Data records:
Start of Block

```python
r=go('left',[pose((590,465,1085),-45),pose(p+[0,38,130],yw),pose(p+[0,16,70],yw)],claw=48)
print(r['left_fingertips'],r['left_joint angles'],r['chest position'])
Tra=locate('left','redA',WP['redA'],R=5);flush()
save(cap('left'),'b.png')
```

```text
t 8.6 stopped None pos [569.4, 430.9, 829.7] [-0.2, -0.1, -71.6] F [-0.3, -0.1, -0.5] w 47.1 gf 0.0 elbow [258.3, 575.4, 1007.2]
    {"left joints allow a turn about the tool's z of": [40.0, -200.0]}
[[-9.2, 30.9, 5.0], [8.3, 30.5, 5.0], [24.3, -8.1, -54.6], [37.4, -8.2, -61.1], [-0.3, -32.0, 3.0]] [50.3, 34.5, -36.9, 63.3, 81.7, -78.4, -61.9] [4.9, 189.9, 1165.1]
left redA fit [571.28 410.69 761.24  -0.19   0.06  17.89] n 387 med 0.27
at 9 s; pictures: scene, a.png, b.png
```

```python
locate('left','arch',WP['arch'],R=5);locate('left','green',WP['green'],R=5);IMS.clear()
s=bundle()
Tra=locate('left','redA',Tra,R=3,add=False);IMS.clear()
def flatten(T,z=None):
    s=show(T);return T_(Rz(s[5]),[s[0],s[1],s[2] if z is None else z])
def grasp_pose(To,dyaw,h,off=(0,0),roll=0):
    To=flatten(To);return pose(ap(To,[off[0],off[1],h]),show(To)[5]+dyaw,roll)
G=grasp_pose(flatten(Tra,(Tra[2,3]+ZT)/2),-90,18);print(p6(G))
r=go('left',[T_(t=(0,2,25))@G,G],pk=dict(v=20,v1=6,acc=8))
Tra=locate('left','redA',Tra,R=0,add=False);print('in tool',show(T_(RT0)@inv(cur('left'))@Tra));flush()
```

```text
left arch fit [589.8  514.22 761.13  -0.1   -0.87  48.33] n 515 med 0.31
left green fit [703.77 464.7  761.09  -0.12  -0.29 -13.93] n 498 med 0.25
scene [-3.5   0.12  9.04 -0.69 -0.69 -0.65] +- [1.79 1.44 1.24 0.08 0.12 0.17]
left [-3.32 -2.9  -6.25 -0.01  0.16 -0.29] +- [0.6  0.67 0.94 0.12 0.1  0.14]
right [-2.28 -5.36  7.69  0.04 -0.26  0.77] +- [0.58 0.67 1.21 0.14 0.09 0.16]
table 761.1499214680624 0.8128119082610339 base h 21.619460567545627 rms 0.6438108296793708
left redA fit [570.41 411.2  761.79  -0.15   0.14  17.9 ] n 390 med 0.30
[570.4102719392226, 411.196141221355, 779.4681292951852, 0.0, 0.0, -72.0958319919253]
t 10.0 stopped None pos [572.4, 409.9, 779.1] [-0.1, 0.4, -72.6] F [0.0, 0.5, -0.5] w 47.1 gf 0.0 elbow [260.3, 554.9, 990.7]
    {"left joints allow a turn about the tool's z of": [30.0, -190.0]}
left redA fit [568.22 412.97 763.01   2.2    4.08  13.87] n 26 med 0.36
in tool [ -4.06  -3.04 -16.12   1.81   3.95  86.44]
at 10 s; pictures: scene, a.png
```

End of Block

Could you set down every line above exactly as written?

```python
r=go('left',[pose((590,465,1085),-45),pose(p+[0,38,130],yw),pose(p+[0,16,70],yw)],claw=48)
print(r['left_fingertips'],r['left_joint angles'],r['chest position'])
Tra=locate('left','redA',WP['redA'],R=5);flush()
save(cap('left'),'b.png')
```

```text
t 8.6 stopped None pos [569.4, 430.9, 829.7] [-0.2, -0.1, -71.6] F [-0.3, -0.1, -0.5] w 47.1 gf 0.0 elbow [258.3, 575.4, 1007.2]
    {"left joints allow a turn about the tool's z of": [40.0, -200.0]}
[[-9.2, 30.9, 5.0], [8.3, 30.5, 5.0], [24.3, -8.1, -54.6], [37.4, -8.2, -61.1], [-0.3, -32.0, 3.0]] [50.3, 34.5, -36.9, 63.3, 81.7, -78.4, -61.9] [4.9, 189.9, 1165.1]
left redA fit [571.28 410.69 761.24  -0.19   0.06  17.89] n 387 med 0.27
at 9 s; pictures: scene, a.png, b.png
```

```python
locate('left','arch',WP['arch'],R=5);locate('left','green',WP['green'],R=5);IMS.clear()
s=bundle()
Tra=locate('left','redA',Tra,R=3,add=False);IMS.clear()
def flatten(T,z=None):
    s=show(T);return T_(Rz(s[5]),[s[0],s[1],s[2] if z is None else z])
def grasp_pose(To,dyaw,h,off=(0,0),roll=0):
    To=flatten(To);return pose(ap(To,[off[0],off[1],h]),show(To)[5]+dyaw,roll)
G=grasp_pose(flatten(Tra,(Tra[2,3]+ZT)/2),-90,18);print(p6(G))
r=go('left',[T_(t=(0,2,25))@G,G],pk=dict(v=20,v1=6,acc=8))
Tra=locate('left','redA',Tra,R=0,add=False);print('in tool',show(T_(RT0)@inv(cur('left'))@Tra));flush()
```

```text
left arch fit [589.8  514.22 761.13  -0.1   -0.87  48.33] n 515 med 0.31
left green fit [703.77 464.7  761.09  -0.12  -0.29 -13.93] n 498 med 0.25
scene [-3.5   0.12  9.04 -0.69 -0.69 -0.65] +- [1.79 1.44 1.24 0.08 0.12 0.17]
left [-3.32 -2.9  -6.25 -0.01  0.16 -0.29] +- [0.6  0.67 0.94 0.12 0.1  0.14]
right [-2.28 -5.36  7.69  0.04 -0.26  0.77] +- [0.58 0.67 1.21 0.14 0.09 0.16]
table 761.1499214680624 0.8128119082610339 base h 21.619460567545627 rms 0.6438108296793708
left redA fit [570.41 411.2  761.79  -0.15   0.14  17.9 ] n 390 med 0.30
[570.4102719392226, 411.196141221355, 779.4681292951852, 0.0, 0.0, -72.0958319919253]
t 10.0 stopped None pos [572.4, 409.9, 779.1] [-0.1, 0.4, -72.6] F [0.0, 0.5, -0.5] w 47.1 gf 0.0 elbow [260.3, 554.9, 990.7]
    {"left joints allow a turn about the tool's z of": [30.0, -190.0]}
left redA fit [568.22 412.97 763.01   2.2    4.08  13.87] n 26 med 0.36
in tool [ -4.06  -3.04 -16.12   1.81   3.95  86.44]
at 10 s; pictures: scene, a.png
```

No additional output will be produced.